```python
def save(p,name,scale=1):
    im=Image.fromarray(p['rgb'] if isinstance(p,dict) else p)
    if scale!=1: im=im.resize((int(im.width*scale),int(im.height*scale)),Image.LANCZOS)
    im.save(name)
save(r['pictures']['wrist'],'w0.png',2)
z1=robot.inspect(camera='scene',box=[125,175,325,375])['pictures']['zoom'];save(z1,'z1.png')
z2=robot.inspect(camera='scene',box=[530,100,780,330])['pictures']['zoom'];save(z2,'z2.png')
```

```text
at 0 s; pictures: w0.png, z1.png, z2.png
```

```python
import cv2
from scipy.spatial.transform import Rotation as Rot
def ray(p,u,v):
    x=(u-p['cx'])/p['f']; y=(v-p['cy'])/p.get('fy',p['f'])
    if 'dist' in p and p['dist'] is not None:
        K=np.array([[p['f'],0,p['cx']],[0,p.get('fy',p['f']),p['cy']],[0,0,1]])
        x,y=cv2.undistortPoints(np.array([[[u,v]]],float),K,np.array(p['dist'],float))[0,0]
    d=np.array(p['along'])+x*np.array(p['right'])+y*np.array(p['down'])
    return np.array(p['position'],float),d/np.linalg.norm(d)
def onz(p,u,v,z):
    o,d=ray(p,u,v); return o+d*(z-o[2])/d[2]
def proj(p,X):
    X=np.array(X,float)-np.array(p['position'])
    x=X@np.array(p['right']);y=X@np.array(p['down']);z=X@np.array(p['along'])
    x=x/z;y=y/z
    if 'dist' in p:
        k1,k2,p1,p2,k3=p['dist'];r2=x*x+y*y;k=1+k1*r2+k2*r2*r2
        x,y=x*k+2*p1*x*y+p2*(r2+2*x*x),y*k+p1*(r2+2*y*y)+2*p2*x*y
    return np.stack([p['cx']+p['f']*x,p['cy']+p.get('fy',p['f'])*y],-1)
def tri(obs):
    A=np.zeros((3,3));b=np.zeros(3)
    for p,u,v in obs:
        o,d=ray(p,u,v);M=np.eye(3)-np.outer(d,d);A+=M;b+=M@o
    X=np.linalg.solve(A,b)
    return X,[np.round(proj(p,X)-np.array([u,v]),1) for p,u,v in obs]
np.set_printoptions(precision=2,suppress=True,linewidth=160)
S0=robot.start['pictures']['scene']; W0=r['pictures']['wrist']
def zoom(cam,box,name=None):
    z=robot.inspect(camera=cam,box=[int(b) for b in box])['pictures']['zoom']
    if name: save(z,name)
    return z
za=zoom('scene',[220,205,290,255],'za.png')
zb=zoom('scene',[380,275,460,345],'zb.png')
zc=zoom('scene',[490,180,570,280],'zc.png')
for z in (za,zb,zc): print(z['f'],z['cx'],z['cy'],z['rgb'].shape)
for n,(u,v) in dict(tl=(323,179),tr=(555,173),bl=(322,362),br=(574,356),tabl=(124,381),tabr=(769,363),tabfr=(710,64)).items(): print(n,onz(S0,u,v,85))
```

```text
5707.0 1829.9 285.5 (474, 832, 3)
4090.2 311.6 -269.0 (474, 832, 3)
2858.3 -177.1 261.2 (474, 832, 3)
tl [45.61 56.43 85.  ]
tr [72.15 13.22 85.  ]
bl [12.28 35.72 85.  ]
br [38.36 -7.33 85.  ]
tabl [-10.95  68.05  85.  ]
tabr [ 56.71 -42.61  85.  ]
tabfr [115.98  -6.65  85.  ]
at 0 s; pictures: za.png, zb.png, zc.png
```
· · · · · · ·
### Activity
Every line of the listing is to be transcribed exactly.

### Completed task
```python
def save(p,name,scale=1):
    im=Image.fromarray(p['rgb'] if isinstance(p,dict) else p)
    if scale!=1: im=im.resize((int(im.width*scale),int(im.height*scale)),Image.LANCZOS)
    im.save(name)
save(r['pictures']['wrist'],'w0.png',2)
z1=robot.inspect(camera='scene',box=[125,175,325,375])['pictures']['zoom'];save(z1,'z1.png')
z2=robot.inspect(camera='scene',box=[530,100,780,330])['pictures']['zoom'];save(z2,'z2.png')
```

```text
at 0 s; pictures: w0.png, z1.png, z2.png
```

```python
import cv2
from scipy.spatial.transform import Rotation as Rot
def ray(p,u,v):
    x=(u-p['cx'])/p['f']; y=(v-p['cy'])/p.get('fy',p['f'])
    if 'dist' in p and p['dist'] is not None:
        K=np.array([[p['f'],0,p['cx']],[0,p.get('fy',p['f']),p['cy']],[0,0,1]])
        x,y=cv2.undistortPoints(np.array([[[u,v]]],float),K,np.array(p['dist'],float))[0,0]
    d=np.array(p['along'])+x*np.array(p['right'])+y*np.array(p['down'])
    return np.array(p['position'],float),d/np.linalg.norm(d)
def onz(p,u,v,z):
    o,d=ray(p,u,v); return o+d*(z-o[2])/d[2]
def proj(p,X):
    X=np.array(X,float)-np.array(p['position'])
    x=X@np.array(p['right']);y=X@np.array(p['down']);z=X@np.array(p['along'])
    x=x/z;y=y/z
    if 'dist' in p:
        k1,k2,p1,p2,k3=p['dist'];r2=x*x+y*y;k=1+k1*r2+k2*r2*r2
        x,y=x*k+2*p1*x*y+p2*(r2+2*x*x),y*k+p1*(r2+2*y*y)+2*p2*x*y
    return np.stack([p['cx']+p['f']*x,p['cy']+p.get('fy',p['f'])*y],-1)
def tri(obs):
    A=np.zeros((3,3));b=np.zeros(3)
    for p,u,v in obs:
        o,d=ray(p,u,v);M=np.eye(3)-np.outer(d,d);A+=M;b+=M@o
    X=np.linalg.solve(A,b)
    return X,[np.round(proj(p,X)-np.array([u,v]),1) for p,u,v in obs]
np.set_printoptions(precision=2,suppress=True,linewidth=160)
S0=robot.start['pictures']['scene']; W0=r['pictures']['wrist']
def zoom(cam,box,name=None):
    z=robot.inspect(camera=cam,box=[int(b) for b in box])['pictures']['zoom']
    if name: save(z,name)
    return z
za=zoom('scene',[220,205,290,255],'za.png')
zb=zoom('scene',[380,275,460,345],'zb.png')
zc=zoom('scene',[490,180,570,280],'zc.png')
for z in (za,zb,zc): print(z['f'],z['cx'],z['cy'],z['rgb'].shape)
for n,(u,v) in dict(tl=(323,179),tr=(555,173),bl=(322,362),br=(574,356),tabl=(124,381),tabr=(769,363),tabfr=(710,64)).items(): print(n,onz(S0,u,v,85))
```

```text
5707.0 1829.9 285.5 (474, 832, 3)
4090.2 311.6 -269.0 (474, 832, 3)
2858.3 -177.1 261.2 (474, 832, 3)
tl [45.61 56.43 85.  ]
tr [72.15 13.22 85.  ]
bl [12.28 35.72 85.  ]
br [38.36 -7.33 85.  ]
tabl [-10.95  68.05  85.  ]
tabr [ 56.71 -42.61  85.  ]
tabfr [115.98  -6.65  85.  ]
at 0 s; pictures: za.png, zb.png, zc.png
```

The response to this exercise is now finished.